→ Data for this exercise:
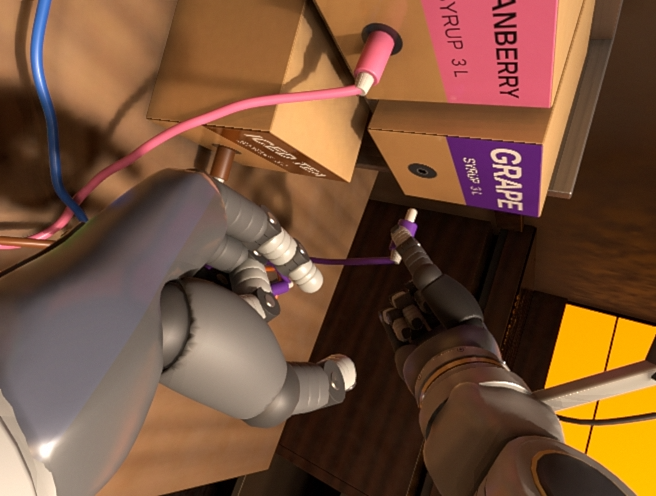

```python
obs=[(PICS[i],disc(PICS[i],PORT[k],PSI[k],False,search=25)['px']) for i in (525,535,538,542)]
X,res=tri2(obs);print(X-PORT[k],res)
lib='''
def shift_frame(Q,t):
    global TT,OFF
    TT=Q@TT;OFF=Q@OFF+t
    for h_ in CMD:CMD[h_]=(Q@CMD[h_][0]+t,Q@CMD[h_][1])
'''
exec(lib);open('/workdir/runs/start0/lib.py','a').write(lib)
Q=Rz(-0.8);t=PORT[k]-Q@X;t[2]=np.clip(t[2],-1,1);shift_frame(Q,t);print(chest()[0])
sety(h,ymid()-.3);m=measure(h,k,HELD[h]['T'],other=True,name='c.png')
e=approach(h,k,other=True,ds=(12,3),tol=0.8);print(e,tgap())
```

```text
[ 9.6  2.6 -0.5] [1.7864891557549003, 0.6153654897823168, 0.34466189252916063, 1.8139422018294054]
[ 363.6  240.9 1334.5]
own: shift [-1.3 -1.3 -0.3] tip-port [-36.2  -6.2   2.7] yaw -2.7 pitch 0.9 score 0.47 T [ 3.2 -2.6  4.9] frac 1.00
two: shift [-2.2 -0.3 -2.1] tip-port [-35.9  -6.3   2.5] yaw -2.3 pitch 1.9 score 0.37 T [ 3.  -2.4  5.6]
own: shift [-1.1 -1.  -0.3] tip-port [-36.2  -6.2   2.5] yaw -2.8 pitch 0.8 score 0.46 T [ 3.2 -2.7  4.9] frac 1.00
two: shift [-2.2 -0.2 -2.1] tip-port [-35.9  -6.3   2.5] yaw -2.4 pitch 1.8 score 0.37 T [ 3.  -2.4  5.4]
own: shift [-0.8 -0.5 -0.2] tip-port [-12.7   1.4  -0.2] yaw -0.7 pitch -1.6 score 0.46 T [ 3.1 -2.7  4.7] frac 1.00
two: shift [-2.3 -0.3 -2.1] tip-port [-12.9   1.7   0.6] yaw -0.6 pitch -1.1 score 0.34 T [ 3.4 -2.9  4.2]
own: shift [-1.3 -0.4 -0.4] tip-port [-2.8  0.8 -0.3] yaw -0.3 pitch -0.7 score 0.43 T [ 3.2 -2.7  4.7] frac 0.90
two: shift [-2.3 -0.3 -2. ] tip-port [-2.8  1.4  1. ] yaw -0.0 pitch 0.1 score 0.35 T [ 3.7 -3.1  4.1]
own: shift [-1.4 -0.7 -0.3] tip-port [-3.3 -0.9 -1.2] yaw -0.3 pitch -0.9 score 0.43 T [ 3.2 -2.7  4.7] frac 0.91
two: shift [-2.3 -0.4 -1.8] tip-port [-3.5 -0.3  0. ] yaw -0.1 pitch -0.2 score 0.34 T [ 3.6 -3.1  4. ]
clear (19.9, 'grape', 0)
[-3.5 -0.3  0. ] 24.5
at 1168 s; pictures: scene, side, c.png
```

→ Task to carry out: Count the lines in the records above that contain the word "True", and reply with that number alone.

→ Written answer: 2